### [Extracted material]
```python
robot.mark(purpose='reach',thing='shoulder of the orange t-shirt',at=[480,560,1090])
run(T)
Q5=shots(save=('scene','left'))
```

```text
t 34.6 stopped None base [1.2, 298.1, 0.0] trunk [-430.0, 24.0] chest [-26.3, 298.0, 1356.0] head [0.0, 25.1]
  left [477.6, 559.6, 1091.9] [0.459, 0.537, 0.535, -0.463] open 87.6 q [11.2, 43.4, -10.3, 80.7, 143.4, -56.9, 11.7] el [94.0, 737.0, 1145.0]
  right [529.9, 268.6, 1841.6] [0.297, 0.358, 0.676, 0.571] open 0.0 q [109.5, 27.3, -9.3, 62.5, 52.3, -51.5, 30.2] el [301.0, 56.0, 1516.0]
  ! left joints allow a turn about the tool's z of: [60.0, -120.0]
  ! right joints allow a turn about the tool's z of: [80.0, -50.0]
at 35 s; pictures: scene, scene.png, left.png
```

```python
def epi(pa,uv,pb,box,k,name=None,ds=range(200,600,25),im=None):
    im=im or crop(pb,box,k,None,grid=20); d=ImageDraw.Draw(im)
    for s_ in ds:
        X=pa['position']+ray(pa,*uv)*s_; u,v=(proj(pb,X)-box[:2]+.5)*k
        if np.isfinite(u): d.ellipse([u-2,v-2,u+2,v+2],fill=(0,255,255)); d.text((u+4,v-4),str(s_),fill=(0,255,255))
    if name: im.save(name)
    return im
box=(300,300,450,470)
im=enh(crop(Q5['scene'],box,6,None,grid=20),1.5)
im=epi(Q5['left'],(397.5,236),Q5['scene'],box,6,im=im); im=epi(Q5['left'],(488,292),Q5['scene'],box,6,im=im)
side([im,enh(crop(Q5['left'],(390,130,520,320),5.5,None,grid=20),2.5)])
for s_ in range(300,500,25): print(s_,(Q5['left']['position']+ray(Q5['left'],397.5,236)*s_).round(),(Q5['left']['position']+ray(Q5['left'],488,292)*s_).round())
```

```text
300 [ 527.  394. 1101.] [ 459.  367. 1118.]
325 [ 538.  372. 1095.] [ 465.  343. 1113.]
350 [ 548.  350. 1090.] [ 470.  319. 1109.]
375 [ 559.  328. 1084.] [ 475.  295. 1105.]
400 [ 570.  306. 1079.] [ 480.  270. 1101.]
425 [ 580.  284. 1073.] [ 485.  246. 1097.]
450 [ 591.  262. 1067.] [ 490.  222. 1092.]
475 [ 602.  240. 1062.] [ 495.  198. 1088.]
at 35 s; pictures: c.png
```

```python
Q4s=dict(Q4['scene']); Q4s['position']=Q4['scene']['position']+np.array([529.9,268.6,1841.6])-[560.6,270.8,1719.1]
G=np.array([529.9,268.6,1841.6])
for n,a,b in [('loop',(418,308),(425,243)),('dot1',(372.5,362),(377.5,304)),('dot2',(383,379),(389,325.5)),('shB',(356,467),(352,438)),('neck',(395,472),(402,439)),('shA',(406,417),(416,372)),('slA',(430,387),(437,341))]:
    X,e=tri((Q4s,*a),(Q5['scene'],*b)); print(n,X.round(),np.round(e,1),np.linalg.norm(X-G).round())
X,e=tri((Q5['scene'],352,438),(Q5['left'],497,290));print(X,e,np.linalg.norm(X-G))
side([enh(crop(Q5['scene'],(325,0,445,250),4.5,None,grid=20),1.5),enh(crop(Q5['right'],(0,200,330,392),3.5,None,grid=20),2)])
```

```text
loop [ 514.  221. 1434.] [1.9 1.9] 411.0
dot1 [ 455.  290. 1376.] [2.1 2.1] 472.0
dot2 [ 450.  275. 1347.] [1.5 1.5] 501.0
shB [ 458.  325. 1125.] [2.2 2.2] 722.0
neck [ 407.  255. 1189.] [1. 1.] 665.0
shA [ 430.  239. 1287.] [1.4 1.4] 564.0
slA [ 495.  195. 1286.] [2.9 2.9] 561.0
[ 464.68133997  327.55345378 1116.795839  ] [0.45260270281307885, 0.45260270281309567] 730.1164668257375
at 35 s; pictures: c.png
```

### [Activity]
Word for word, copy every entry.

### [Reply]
```python
robot.mark(purpose='reach',thing='shoulder of the orange t-shirt',at=[480,560,1090])
run(T)
Q5=shots(save=('scene','left'))
```

```text
t 34.6 stopped None base [1.2, 298.1, 0.0] trunk [-430.0, 24.0] chest [-26.3, 298.0, 1356.0] head [0.0, 25.1]
  left [477.6, 559.6, 1091.9] [0.459, 0.537, 0.535, -0.463] open 87.6 q [11.2, 43.4, -10.3, 80.7, 143.4, -56.9, 11.7] el [94.0, 737.0, 1145.0]
  right [529.9, 268.6, 1841.6] [0.297, 0.358, 0.676, 0.571] open 0.0 q [109.5, 27.3, -9.3, 62.5, 52.3, -51.5, 30.2] el [301.0, 56.0, 1516.0]
  ! left joints allow a turn about the tool's z of: [60.0, -120.0]
  ! right joints allow a turn about the tool's z of: [80.0, -50.0]
at 35 s; pictures: scene, scene.png, left.png
```

```python
def epi(pa,uv,pb,box,k,name=None,ds=range(200,600,25),im=None):
    im=im or crop(pb,box,k,None,grid=20); d=ImageDraw.Draw(im)
    for s_ in ds:
        X=pa['position']+ray(pa,*uv)*s_; u,v=(proj(pb,X)-box[:2]+.5)*k
        if np.isfinite(u): d.ellipse([u-2,v-2,u+2,v+2],fill=(0,255,255)); d.text((u+4,v-4),str(s_),fill=(0,255,255))
    if name: im.save(name)
    return im
box=(300,300,450,470)
im=enh(crop(Q5['scene'],box,6,None,grid=20),1.5)
im=epi(Q5['left'],(397.5,236),Q5['scene'],box,6,im=im); im=epi(Q5['left'],(488,292),Q5['scene'],box,6,im=im)
side([im,enh(crop(Q5['left'],(390,130,520,320),5.5,None,grid=20),2.5)])
for s_ in range(300,500,25): print(s_,(Q5['left']['position']+ray(Q5['left'],397.5,236)*s_).round(),(Q5['left']['position']+ray(Q5['left'],488,292)*s_).round())
```

```text
300 [ 527.  394. 1101.] [ 459.  367. 1118.]
325 [ 538.  372. 1095.] [ 465.  343. 1113.]
350 [ 548.  350. 1090.] [ 470.  319. 1109.]
375 [ 559.  328. 1084.] [ 475.  295. 1105.]
400 [ 570.  306. 1079.] [ 480.  270. 1101.]
425 [ 580.  284. 1073.] [ 485.  246. 1097.]
450 [ 591.  262. 1067.] [ 490.  222. 1092.]
475 [ 602.  240. 1062.] [ 495.  198. 1088.]
at 35 s; pictures: c.png
```

```python
Q4s=dict(Q4['scene']); Q4s['position']=Q4['scene']['position']+np.array([529.9,268.6,1841.6])-[560.6,270.8,1719.1]
G=np.array([529.9,268.6,1841.6])
for n,a,b in [('loop',(418,308),(425,243)),('dot1',(372.5,362),(377.5,304)),('dot2',(383,379),(389,325.5)),('shB',(356,467),(352,438)),('neck',(395,472),(402,439)),('shA',(406,417),(416,372)),('slA',(430,387),(437,341))]:
    X,e=tri((Q4s,*a),(Q5['scene'],*b)); print(n,X.round(),np.round(e,1),np.linalg.norm(X-G).round())
X,e=tri((Q5['scene'],352,438),(Q5['left'],497,290));print(X,e,np.linalg.norm(X-G))
side([enh(crop(Q5['scene'],(325,0,445,250),4.5,None,grid=20),1.5),enh(crop(Q5['right'],(0,200,330,392),3.5,None,grid=20),2)])
```

```text
loop [ 514.  221. 1434.] [1.9 1.9] 411.0
dot1 [ 455.  290. 1376.] [2.1 2.1] 472.0
dot2 [ 450.  275. 1347.] [1.5 1.5] 501.0
shB [ 458.  325. 1125.] [2.2 2.2] 722.0
neck [ 407.  255. 1189.] [1. 1.] 665.0
shA [ 430.  239. 1287.] [1.4 1.4] 564.0
slA [ 495.  195. 1286.] [2.9 2.9] 561.0
[ 464.68133997  327.55345378 1116.795839  ] [0.45260270281307885, 0.45260270281309567] 730.1164668257375
at 35 s; pictures: c.png
```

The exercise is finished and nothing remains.